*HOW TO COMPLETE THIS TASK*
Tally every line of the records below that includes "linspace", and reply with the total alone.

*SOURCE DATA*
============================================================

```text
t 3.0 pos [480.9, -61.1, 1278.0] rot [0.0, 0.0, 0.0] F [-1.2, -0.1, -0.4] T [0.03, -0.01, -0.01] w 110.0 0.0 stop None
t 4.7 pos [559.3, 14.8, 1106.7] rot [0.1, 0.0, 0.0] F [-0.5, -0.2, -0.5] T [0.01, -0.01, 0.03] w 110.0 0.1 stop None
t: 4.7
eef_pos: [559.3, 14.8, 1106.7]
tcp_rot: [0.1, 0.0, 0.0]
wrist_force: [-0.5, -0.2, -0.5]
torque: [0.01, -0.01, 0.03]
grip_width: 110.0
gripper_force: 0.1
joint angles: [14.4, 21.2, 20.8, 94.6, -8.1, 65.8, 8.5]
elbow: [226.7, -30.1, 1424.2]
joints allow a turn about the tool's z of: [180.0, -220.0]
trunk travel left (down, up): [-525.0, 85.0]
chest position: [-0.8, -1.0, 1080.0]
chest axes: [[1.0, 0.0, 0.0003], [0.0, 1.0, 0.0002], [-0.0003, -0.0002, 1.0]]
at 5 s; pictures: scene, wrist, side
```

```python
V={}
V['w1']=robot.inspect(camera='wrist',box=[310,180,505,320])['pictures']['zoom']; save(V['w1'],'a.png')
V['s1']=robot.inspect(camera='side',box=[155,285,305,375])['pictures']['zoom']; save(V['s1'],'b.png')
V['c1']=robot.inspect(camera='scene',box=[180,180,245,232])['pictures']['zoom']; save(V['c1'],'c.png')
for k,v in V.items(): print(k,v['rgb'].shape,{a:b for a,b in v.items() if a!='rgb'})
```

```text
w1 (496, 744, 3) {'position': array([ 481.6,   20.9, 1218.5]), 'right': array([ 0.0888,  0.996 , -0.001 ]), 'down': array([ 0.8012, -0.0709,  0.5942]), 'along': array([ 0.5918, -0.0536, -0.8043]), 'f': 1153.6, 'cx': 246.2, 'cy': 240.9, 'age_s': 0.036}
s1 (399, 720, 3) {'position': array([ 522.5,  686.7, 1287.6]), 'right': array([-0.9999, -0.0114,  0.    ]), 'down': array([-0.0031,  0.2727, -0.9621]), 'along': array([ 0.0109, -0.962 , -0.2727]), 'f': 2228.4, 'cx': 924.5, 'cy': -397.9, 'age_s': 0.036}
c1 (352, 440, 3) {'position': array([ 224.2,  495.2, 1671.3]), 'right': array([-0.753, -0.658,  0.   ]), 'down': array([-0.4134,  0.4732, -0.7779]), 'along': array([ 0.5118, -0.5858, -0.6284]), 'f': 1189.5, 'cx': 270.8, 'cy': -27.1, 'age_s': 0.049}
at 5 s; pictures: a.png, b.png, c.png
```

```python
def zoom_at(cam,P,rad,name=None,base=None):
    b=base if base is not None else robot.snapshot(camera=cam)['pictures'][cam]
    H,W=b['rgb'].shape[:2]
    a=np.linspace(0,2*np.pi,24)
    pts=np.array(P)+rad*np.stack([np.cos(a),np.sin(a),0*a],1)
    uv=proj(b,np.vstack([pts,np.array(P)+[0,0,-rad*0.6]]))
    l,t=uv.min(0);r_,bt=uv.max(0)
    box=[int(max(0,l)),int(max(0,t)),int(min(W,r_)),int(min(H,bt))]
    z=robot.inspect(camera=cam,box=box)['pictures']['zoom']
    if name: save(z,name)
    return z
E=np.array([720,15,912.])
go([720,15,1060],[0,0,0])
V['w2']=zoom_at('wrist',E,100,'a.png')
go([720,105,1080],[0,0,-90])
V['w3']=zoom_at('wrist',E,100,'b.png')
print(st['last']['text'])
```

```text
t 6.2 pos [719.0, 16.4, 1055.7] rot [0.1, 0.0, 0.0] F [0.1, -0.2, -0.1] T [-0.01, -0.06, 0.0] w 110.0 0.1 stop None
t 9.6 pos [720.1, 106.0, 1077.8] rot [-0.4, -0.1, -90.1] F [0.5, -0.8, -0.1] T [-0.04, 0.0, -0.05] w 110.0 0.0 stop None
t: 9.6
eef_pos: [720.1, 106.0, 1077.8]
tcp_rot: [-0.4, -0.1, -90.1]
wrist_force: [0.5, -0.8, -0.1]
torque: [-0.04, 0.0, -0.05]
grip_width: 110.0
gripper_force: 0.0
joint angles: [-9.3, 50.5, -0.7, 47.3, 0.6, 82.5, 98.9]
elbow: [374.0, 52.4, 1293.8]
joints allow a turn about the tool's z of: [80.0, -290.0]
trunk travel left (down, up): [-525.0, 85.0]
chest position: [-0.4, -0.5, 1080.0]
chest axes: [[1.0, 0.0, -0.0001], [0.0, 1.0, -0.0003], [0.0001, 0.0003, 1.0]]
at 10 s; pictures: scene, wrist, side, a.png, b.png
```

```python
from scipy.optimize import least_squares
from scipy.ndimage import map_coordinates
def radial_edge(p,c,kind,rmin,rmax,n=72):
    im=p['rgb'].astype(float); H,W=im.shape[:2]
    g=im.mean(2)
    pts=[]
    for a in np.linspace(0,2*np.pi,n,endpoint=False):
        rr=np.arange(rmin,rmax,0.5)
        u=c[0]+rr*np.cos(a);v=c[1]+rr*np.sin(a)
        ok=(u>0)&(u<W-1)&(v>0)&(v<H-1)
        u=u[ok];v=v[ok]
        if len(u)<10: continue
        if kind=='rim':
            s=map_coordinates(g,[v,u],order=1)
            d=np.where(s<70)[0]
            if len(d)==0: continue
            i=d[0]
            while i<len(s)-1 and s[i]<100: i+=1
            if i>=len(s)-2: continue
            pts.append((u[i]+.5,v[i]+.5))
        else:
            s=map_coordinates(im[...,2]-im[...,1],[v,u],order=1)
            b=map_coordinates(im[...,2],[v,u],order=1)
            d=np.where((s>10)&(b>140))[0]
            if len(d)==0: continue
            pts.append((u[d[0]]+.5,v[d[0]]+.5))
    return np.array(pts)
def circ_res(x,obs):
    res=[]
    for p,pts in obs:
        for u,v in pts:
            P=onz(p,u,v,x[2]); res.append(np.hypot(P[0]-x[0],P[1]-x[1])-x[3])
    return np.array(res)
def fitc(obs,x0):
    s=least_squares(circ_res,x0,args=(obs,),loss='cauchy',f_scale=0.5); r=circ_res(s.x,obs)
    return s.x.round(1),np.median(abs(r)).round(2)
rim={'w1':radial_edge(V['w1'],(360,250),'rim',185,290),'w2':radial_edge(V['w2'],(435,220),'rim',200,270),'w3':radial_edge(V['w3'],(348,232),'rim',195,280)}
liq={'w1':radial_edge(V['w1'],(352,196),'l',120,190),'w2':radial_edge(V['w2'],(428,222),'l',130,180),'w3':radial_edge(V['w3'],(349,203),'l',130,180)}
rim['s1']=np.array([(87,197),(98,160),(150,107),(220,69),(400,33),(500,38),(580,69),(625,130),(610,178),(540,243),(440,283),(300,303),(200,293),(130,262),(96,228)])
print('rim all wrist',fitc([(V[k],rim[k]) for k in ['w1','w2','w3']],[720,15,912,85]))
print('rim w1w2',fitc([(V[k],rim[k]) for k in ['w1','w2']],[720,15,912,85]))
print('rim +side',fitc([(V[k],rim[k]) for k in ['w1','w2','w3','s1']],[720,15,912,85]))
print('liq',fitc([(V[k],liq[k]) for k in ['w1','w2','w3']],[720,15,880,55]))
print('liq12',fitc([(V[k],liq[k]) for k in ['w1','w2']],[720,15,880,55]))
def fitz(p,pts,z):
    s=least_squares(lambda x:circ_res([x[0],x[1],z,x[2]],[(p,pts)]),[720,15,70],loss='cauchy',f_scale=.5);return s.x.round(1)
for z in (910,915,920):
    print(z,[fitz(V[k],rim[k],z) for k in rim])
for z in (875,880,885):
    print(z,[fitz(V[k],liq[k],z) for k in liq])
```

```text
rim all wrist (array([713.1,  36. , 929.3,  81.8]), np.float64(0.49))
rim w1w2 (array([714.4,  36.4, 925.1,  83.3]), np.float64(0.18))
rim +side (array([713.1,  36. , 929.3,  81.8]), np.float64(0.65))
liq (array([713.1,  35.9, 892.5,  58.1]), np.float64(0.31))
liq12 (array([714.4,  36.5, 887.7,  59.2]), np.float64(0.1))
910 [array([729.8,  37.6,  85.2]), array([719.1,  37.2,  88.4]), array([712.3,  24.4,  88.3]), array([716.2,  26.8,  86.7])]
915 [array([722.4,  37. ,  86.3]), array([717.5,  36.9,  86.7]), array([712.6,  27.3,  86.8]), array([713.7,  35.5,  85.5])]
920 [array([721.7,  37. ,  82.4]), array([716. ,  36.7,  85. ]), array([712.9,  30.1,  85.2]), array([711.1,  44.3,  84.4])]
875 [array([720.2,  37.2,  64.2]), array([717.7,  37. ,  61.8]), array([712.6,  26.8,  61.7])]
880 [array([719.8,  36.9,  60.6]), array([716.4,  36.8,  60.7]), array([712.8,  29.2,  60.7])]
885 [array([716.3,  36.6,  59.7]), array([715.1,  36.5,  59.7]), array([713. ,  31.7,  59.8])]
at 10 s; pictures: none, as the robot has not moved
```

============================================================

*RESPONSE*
2